I couldn’t take my eyes off of that woman. She was so thin that she looked emaciated – I was getting worried about her as the seconds passed; I hoped she was one of those naturally skinny women – one of those women who always tried to gain weight, the way other women work their asses off to lose it.

Then, the whole mood of the movie took a turn when the women all started making out with one another, and the men (kind of). I observed the scene with as much wonder as Diane Fossey had when she watched gorillas for the first time ever.

I wasn’t turned on. I was a little weirded out, actually. It would have been a perfect time to cock one eyebrow, but I never had that kind of muscle talent. So instead, I furrowed both eyebrows as best as I could. I was thinking that if anyone were to walk in on me, or if someone had, for some reason, planted some tiny spy camera in my room and was or would be watching me watch this crazy-ass orgy movie, they would know that I was an innocent, absolutely perplexed by it all.

I started brainstorming what I could say if it ever came up, so I could be half-surprised, totally-prepared by someone watching me watch porn.

I decided I’d go with, I downloaded this internet porn because I thought it was a foreign film – it was, but not the right kind.

caught in the act
Creative Commons License photo credit: derpunk

I wondered if male porn stars were usually more attractive than these two and if that’s why people enjoyed watching porn movies so much.

Two answers to that one:

  1. No, people like sex and watching sex, and
  2. I’m regarding the American interest in American porn and there’s no way in hell any foreign porn stars could be sleazier and awkwardly attractive in a more disturbing way than American male porn stars; I don’t care what anyone says.

And then, my attention was diverted back to the screen again as the making out got crazier with the appearance of tongues all over the place, not necessarily licking anything.
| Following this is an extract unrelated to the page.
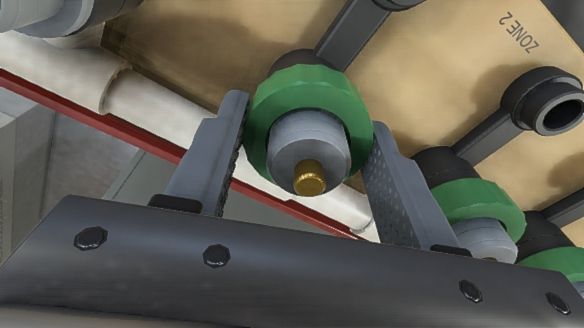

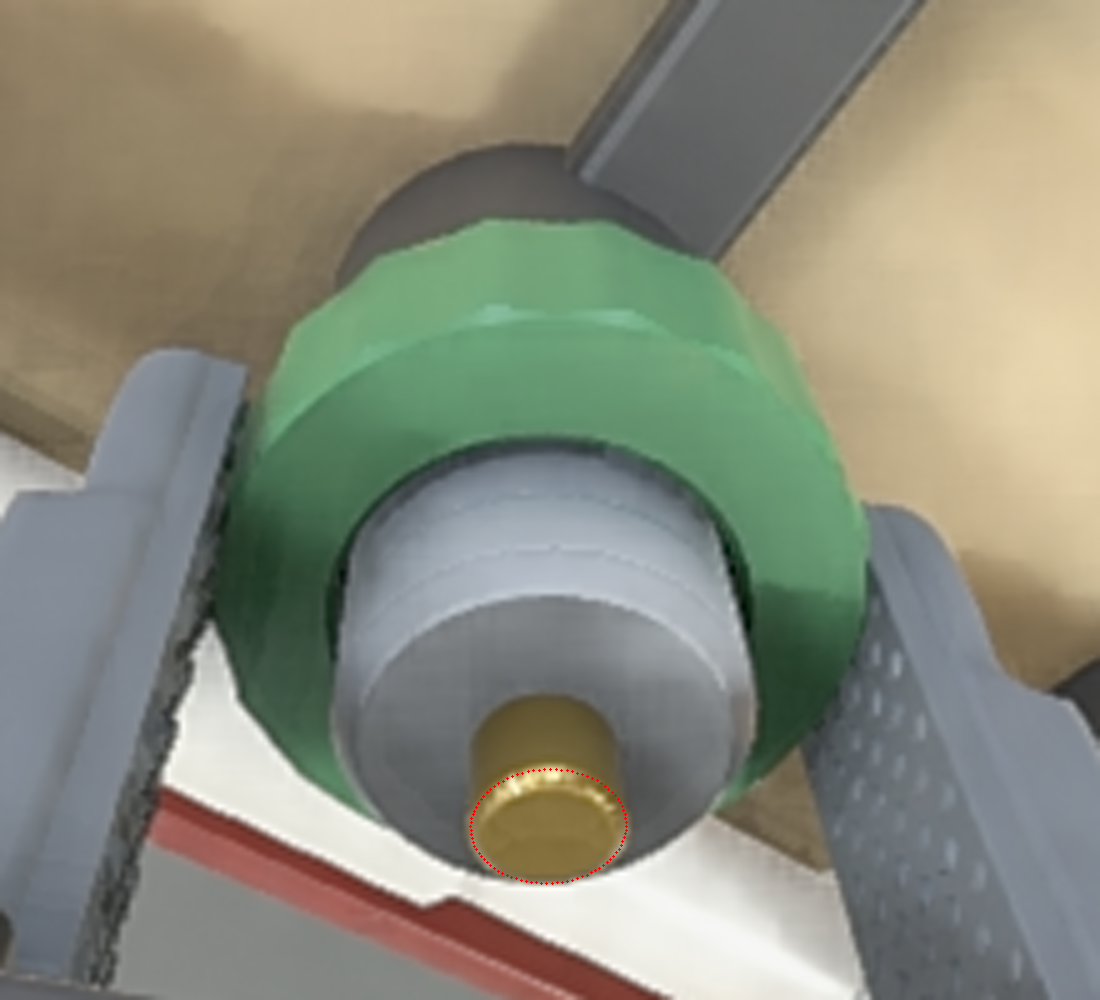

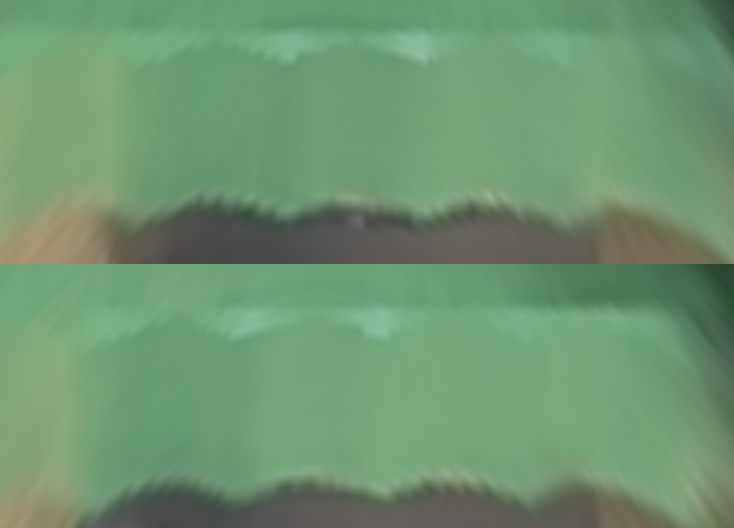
This just grossed me out. I have a hard time sharing a glass with anyone, even; I’m very careful about whose saliva I allow near myself and the things my saliva will be coming into contact with – other people’s saliva is just nasty when it becomes communal.

But that’s when I noticed that the ridiculously thin girl’s tongue was missing out on the action. And it’s not like she wanted it to be.
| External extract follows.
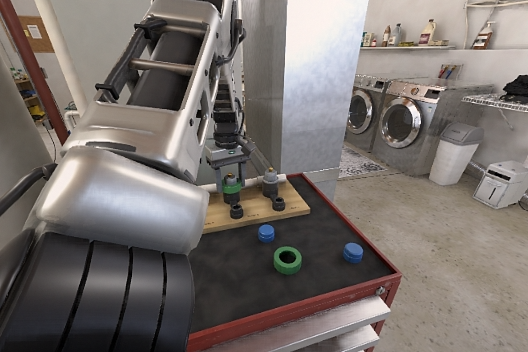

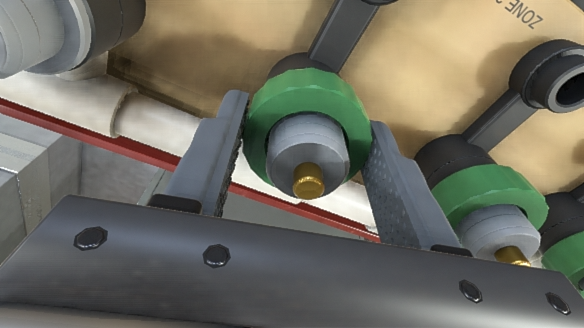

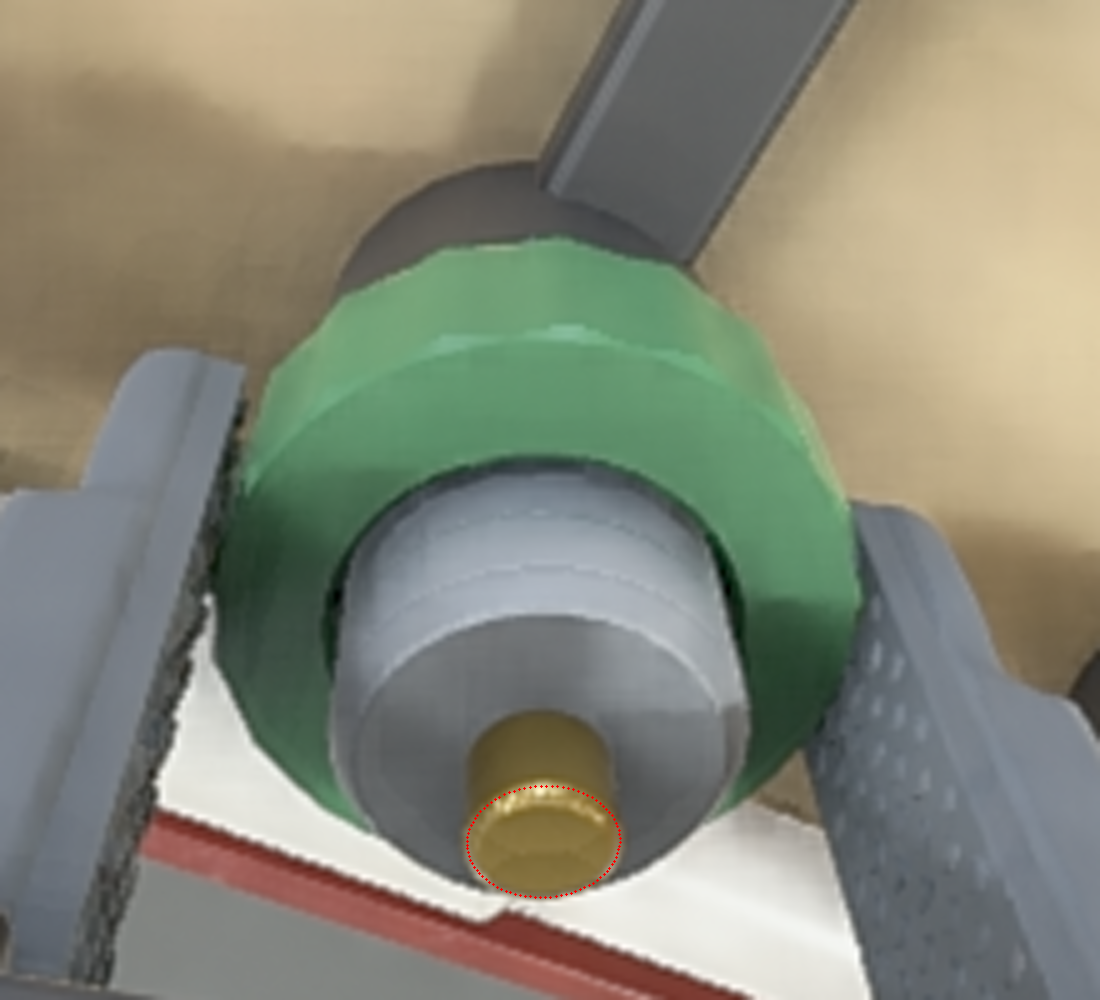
There were two men, six women, and the thin girl seemed to be getting shafted. Or not. Whichever way you want to look at it.
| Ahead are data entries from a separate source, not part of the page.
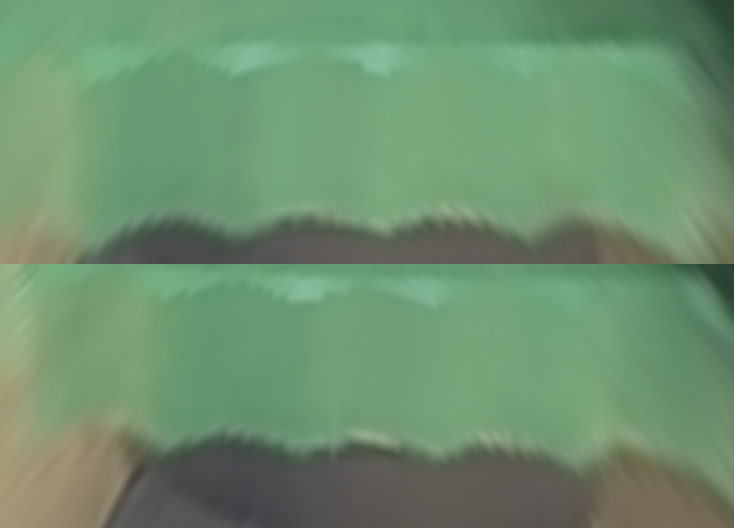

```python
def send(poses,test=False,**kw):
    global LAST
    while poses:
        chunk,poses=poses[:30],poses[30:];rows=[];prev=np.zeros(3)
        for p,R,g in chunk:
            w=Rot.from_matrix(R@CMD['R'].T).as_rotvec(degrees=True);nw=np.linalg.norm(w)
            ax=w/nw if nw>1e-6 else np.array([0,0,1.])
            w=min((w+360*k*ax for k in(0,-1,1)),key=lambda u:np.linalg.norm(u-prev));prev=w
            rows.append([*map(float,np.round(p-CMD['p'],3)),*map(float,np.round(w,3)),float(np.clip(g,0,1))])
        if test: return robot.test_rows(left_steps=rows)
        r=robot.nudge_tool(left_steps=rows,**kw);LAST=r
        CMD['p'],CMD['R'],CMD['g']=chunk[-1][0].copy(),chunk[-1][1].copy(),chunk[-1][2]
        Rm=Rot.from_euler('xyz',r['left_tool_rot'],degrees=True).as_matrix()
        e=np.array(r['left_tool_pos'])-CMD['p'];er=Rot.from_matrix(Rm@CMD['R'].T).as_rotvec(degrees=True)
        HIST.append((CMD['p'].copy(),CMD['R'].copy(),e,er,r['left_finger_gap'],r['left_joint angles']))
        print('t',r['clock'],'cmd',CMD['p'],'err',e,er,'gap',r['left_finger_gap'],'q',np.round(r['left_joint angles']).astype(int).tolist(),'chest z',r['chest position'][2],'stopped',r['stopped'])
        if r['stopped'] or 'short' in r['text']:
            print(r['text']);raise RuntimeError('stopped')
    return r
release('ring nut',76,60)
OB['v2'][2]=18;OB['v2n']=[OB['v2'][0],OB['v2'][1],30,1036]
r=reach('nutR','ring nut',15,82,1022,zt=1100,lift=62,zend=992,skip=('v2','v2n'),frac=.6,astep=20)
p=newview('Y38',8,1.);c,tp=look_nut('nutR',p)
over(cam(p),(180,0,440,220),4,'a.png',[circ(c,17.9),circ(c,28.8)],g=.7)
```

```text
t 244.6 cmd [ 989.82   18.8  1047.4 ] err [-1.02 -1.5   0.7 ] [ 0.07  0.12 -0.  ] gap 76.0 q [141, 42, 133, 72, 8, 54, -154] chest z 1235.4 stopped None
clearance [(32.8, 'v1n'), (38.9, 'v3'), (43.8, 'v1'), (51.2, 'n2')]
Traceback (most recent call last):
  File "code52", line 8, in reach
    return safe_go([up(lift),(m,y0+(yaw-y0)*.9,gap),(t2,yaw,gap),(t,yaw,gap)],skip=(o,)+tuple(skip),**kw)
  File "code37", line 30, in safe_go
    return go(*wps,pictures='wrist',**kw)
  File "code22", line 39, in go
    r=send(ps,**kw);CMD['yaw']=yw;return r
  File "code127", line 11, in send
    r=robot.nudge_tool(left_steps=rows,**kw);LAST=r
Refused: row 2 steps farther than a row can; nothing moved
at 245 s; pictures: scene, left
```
The puns were popping into my head like there was no tomorrow.

I couldn’t help but compare her to a newborn puppy that was trying to feed, but couldn’t get to its mother’s nipples because all the other puppies were sucking on them.

I started getting incensed, taking the side of this emaciated underdog, wishing someone would just take pity and lick her or something.

Even when they moved to the conveniently-placed, folding beach chairs in a nearby room that I couldn’t decide was indoors or outdoors, and the guys started going at it, each with one of the women, and the other women worked to fondle the woman whose turn it was to be…”done,” no one fondled more generously than the thin girl.

And it seemed unfair because when it was her turn, the other girls did not repay the favor.

And, her time with the guy seemed too short, really, in comparison with the time the other girls got – unfairly short, really.

I felt bad for her. Then I got angry with her.

Have some self-respect!, I shouted at the screen, knowing she couldn’t hear me, and that even if she did, she wouldn’t understand me because I don’t speak Catalan. Walk away if you’re not wanted!

I gestured wildly as I shouted this.

It’s just not right how you’re being treated.

Then, with a sigh, I threw up my hands in resignation.

It was her decision.

I hoped she was getting paid handsomely for this, at least – she deserved the money more than the other cast members, as she was definitely committed to her work.

I watched the movie for about two more minutes before I had to shut it off, bored out of my mind and ironically very turned sexually off.

So that was porn, I thought.

And from this experience, I’ve concluded that I’m way too neurotic to watch anything like it ever again.